25 years of legal abortion in Canada


On Torontoist, an appreciation of the 25th anniversary of R v Morgantaler, the court decision that made safe and legal abortion on demand the rule of the land in Canada:

When police raided Henry Morgentaler’s Harbord Street clinic in July, 1983, no doors were kicked in. “There was a policewoman and a policeman undercover who had booked an appointment,” Dr. Robert Scott recalls, addressing a packed hall at the University of Toronto Tuesday night, at an event marking the 25th anniversary of the Supreme Court decision decriminalizing abortion. “I was actually doing the procedure when the raid started. They banged on the door and I said, ‘I’m in the middle of a case.’”

Scott stifles a laugh at the relatively subdued beginnings that led to such revolutionary ends. “They were very nice in the sense they said, ‘Go ahead and finish the case.’”

His arrest, along with that of Dr. Frank Smoling and Morgentaler himself, set in motion a chain of events that would test the repatriated constitution of 1982, cementing the foundation of civil rights in Canada. Presented by the David Asper Center for Constitutional Rights, the faculty of law’s panel discussion was convened to take legal and sociopolitical stock, comparing where we are today with the country brimming with volatile change in the early 1980s.

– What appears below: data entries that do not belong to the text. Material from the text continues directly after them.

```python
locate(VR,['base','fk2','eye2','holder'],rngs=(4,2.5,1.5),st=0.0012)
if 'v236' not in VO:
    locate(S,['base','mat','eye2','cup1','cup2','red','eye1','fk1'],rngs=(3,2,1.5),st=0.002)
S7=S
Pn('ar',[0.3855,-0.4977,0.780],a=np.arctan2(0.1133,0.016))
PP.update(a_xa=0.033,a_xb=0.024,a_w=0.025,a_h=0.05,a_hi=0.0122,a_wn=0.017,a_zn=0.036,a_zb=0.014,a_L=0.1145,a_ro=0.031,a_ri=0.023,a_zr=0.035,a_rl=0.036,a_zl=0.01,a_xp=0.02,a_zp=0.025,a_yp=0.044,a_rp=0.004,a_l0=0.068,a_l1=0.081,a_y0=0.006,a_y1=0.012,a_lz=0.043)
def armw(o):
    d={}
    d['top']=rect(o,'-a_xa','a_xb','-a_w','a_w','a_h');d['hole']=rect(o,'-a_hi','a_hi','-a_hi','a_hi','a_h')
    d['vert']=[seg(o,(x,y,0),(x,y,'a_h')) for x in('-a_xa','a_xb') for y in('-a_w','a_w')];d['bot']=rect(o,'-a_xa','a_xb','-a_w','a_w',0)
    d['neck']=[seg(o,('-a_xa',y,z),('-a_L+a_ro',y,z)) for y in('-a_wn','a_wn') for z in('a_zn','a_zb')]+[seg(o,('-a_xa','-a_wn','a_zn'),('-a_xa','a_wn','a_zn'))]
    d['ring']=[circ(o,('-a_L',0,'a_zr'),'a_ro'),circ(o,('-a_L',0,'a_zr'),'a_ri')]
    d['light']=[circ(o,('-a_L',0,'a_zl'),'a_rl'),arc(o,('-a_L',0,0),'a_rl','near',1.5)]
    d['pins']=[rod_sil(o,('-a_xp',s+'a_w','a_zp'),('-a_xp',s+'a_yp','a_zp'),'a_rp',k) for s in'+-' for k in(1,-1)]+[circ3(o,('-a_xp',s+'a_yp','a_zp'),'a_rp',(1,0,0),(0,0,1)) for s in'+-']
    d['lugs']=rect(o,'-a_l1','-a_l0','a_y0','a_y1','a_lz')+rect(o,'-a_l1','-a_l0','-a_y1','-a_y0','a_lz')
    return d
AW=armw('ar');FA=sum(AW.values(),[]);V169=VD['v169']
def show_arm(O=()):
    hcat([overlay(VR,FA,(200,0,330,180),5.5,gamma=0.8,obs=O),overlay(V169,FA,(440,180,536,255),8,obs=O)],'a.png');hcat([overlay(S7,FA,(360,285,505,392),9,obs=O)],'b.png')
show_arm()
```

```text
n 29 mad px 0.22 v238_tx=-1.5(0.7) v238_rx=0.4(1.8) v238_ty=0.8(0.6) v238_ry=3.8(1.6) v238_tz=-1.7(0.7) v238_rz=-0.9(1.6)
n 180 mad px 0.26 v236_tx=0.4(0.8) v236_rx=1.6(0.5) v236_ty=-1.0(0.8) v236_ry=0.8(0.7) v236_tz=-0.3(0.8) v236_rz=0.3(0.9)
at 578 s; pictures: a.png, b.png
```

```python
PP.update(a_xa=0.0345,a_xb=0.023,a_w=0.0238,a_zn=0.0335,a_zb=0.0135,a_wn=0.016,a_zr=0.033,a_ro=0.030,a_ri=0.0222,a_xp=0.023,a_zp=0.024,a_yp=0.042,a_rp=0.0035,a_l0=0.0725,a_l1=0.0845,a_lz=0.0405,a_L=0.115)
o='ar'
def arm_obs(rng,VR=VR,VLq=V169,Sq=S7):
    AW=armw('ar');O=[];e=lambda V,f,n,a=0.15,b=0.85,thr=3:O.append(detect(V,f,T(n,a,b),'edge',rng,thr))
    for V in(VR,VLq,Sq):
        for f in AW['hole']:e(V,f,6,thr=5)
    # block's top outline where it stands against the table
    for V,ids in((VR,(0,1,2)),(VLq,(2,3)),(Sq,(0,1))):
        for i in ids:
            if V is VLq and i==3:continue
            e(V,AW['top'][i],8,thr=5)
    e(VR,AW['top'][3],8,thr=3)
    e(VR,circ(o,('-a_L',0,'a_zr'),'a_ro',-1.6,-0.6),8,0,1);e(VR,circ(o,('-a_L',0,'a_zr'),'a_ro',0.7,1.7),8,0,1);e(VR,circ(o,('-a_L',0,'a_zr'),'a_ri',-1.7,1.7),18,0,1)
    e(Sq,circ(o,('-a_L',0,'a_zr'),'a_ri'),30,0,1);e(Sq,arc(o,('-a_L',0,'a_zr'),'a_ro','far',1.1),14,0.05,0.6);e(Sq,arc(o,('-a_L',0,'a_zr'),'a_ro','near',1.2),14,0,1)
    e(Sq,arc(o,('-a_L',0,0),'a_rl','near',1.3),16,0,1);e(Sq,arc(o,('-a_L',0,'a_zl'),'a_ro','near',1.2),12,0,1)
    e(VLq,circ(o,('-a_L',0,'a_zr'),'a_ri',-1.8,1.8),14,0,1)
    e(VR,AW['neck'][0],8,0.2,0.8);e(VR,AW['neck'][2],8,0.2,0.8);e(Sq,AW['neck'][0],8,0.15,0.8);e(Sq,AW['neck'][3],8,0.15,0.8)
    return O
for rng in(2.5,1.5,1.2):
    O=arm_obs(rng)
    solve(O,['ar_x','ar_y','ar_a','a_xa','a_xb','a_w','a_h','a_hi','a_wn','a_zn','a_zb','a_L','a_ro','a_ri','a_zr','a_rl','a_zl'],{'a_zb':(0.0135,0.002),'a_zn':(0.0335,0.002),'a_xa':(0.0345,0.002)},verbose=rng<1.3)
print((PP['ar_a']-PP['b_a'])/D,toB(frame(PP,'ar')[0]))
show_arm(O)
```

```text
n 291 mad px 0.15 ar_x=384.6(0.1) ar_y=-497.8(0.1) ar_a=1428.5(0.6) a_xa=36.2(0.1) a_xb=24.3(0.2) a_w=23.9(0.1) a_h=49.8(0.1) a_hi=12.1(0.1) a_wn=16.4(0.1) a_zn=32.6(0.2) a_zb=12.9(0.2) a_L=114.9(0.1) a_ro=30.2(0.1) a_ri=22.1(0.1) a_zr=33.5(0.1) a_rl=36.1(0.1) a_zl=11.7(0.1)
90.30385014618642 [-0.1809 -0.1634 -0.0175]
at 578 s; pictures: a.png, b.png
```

“Our job was to change the consciousness of the country,” recalled Carolyn Egan, longtime trade unionist, political activist, and a key witness in the Morgentaler trial. To Canadians 25 years later, she said, the draconian controls limiting access to abortion may be hard to imagine. Therapeutic Abortion Committees—three-doctor panels with the assumed power of federal judges, so argued Morgentaler’s defence—decided whether an attempt to discontinue a pregnancy was justified. In almost every case, these were doctors with no personal knowledge of a patient’s background, medical or otherwise, and often predominately male. And even that “service” wasn’t available to all. It would depend on resources available at each hospital, often leaving poor, rural, or First Nations communities behind.

My mom was an activist in this fight, and the illustration above is a newspaper article from 1972 about her work to legalise abortion in Canada. The kid on her lap is me!